Lots of lust, little reality, in ‘Come Sundown’

 

 By Cynthia Citron

Cynthia Citron

SANTA MONICA – There is something decidedly peculiar about the old couple who live deep in the forest in a cottage that they built themselves.  They have no electricity, no telephone, and no water.  “Who needs water when we have a beautiful river so close by?” she says.

But that’s not what’s peculiar about them.  They seem to be frozen in the amber light that permeates their home.  And they appear to have lived there for centuries.  But their relationship to each other seems too fey, too unreal, too terminally cutesy, especially after being alone together for so many years.  He gambols around like a lecherous leprechaun, continually declaring his lust for her.  She responds with a bawdy coyness of her own and willingly plops into bed with him at every opportunity.  The rest of the time she makes pies.
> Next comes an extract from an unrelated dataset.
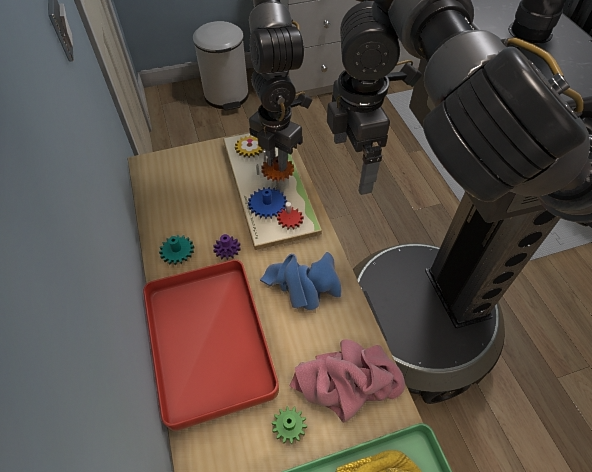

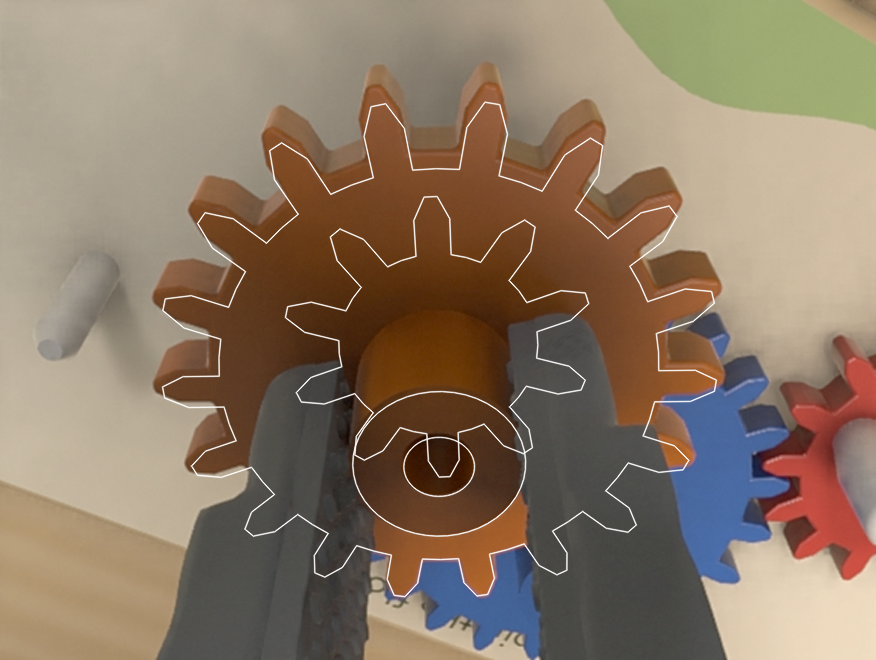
Nancy Berggren as “Old Eva” and Shelly Kurtz as “Old Zak” are delightful actors and they do the best that can be done with a play that has them delivering long repetitive soliloquies on the glories of nature, the dappled light of the sun, the murmuring of the river.  Nice as poetry, but awfully difficult as dialogue.

The play is Come Sundown, the first play by Santa Monica-based writer, director, and actor Anthony Cronin, but Cronin has enough stage experience and credentials to know better.  His poetic magic sticks like peanut butter, especially when the old couple parades their lust and language in front of visitors.  Too much like showing off.  Aren’t we having fun!  Aren’t we adorable?
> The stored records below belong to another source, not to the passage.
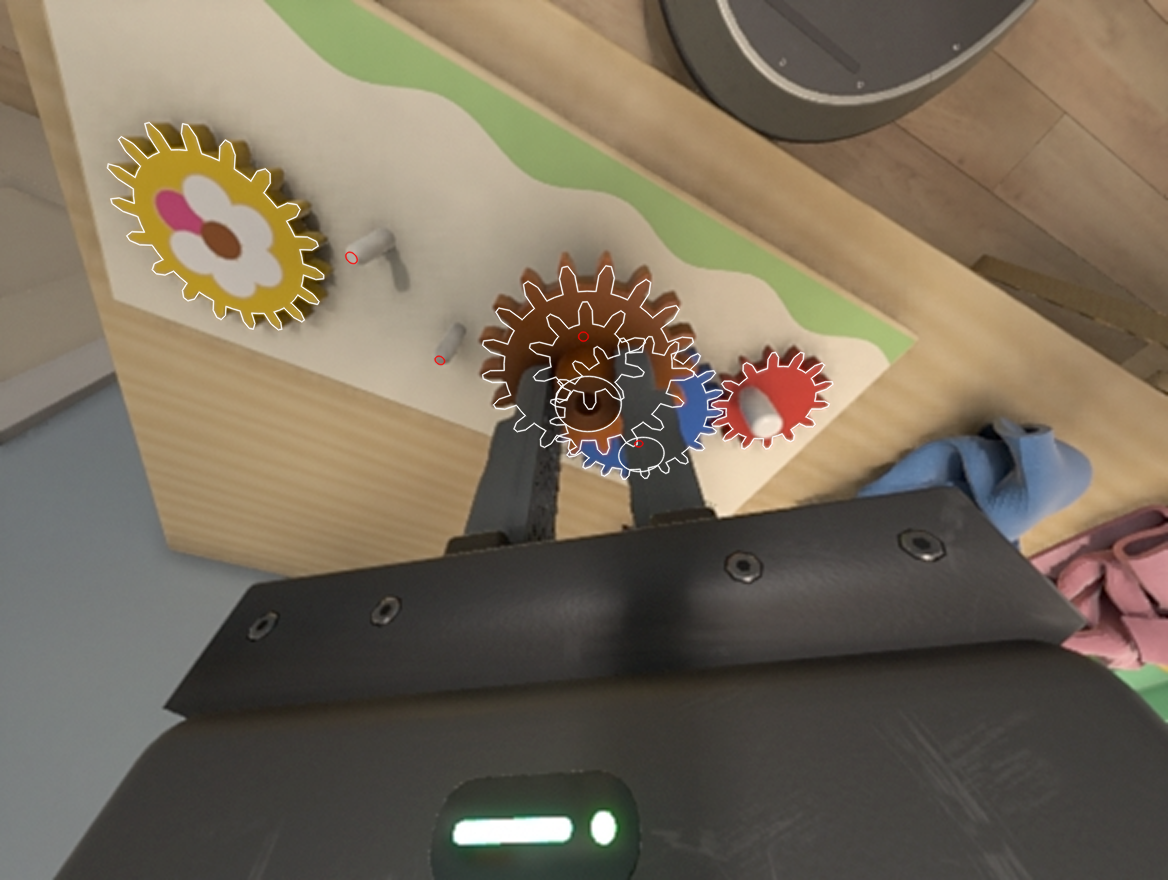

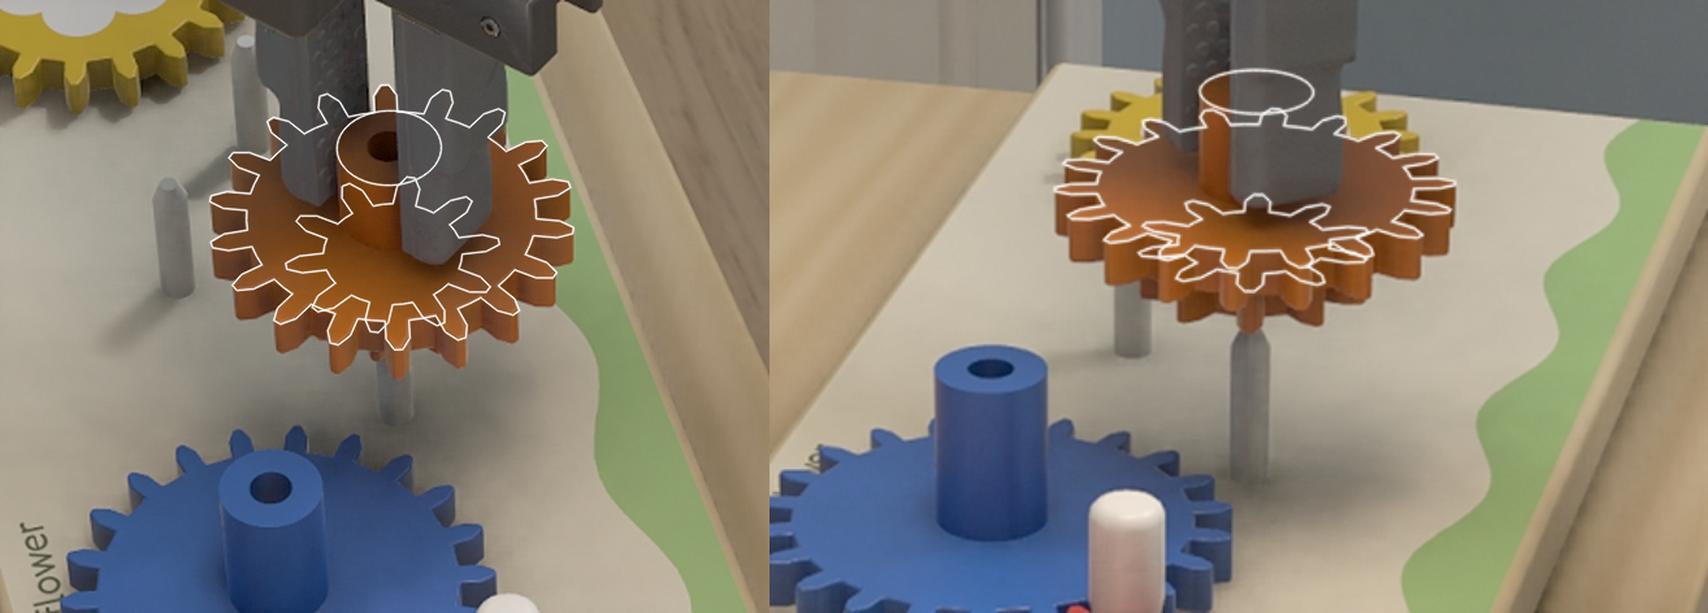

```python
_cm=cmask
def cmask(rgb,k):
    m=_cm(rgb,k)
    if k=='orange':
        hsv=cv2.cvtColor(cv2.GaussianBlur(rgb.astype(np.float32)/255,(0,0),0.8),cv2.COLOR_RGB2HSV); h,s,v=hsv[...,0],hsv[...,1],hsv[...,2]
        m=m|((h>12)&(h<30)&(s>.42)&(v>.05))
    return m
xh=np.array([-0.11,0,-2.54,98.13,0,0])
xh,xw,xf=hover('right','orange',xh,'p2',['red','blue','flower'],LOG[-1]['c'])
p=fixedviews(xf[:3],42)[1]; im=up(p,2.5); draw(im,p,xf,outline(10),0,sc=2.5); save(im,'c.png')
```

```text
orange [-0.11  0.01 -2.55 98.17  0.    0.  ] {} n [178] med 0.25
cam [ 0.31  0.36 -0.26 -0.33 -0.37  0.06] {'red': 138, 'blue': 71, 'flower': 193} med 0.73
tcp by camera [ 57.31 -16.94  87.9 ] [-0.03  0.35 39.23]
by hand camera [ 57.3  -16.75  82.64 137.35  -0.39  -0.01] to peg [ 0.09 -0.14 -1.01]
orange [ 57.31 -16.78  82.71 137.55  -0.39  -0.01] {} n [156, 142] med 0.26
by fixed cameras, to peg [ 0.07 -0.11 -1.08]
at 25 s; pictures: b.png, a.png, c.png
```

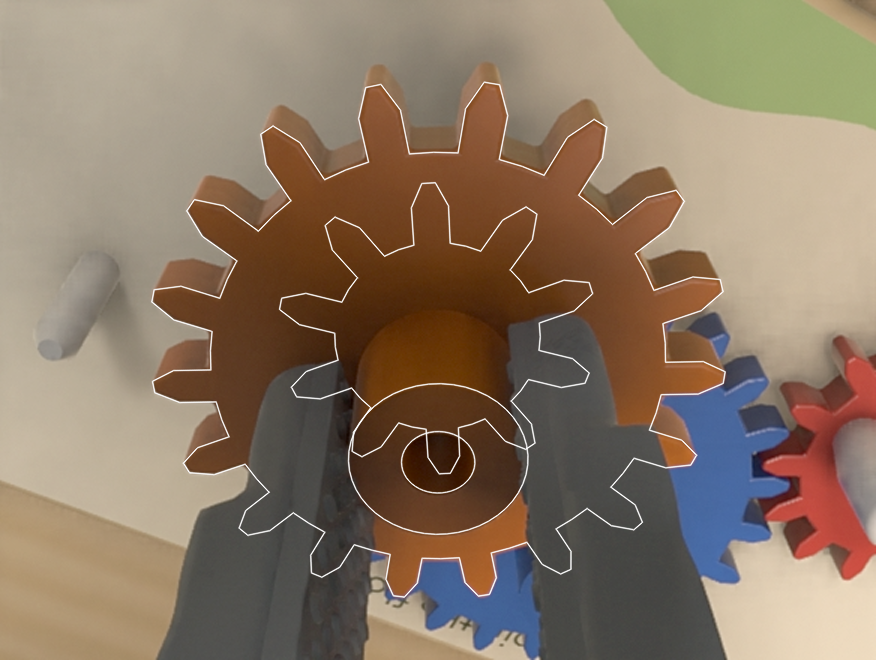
Multiply this by two.  There is a “Young Eva” (Sofia Yepes) and a “Young Zak” (Bram Barouh) who, unfortunately, are even less able to carry off the magic.  Yepes is wooden and prim; Barouh is competent, but doesn’t seem to be the sort of man who would be content to live in the wilderness for a lifetime or two.
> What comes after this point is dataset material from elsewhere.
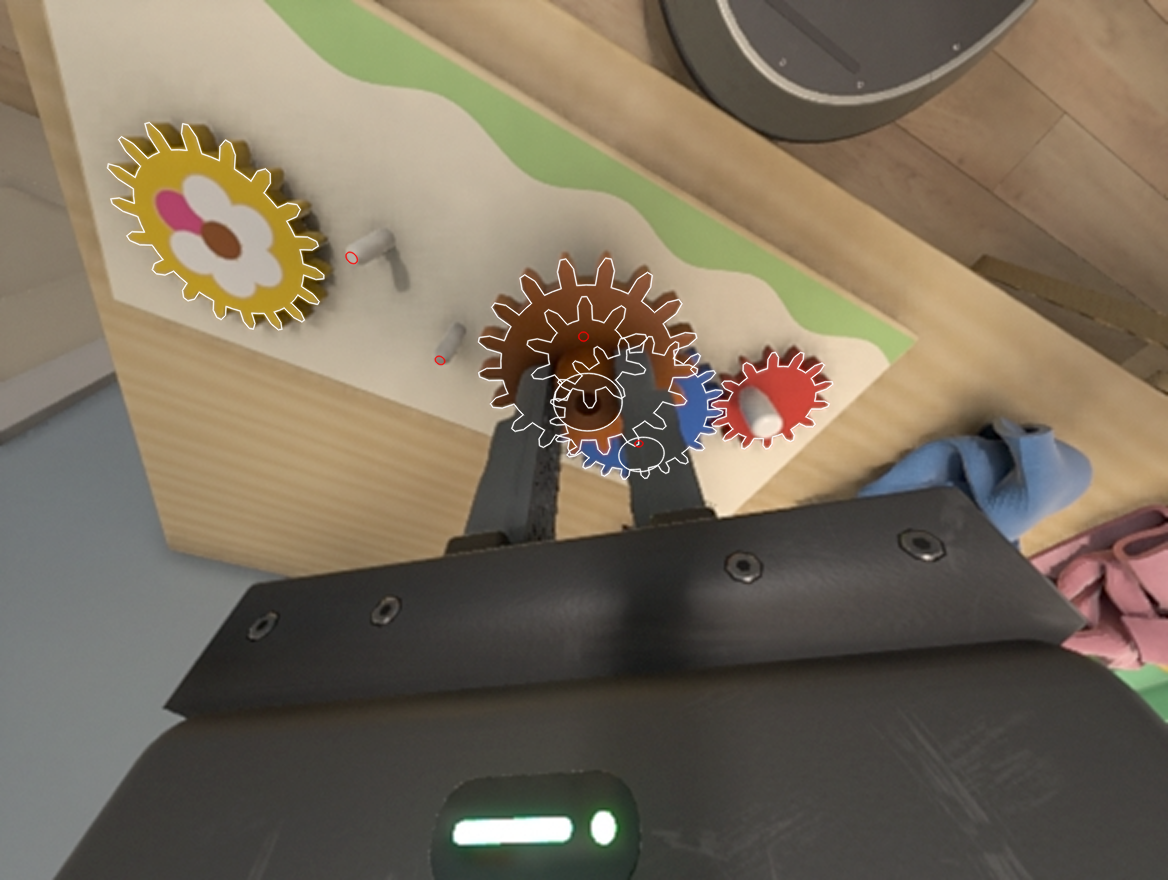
Two other actors give the play the action and plot that it needs.  Timothy George Connolly plays Tom Kelly, an activist lawyer who worries about the environment (“One road in the wilderness is like a scratch on a CD,” he says), and Jeison Azali plays Mortimer Roach, the developer who wants to buy the old couple’s land and build high-end second homes on it.  But Roach is not a villain.  He wants to do it nicely, with minimum stress on the environment.  So the only conflict is how to convince the old people to sell their land.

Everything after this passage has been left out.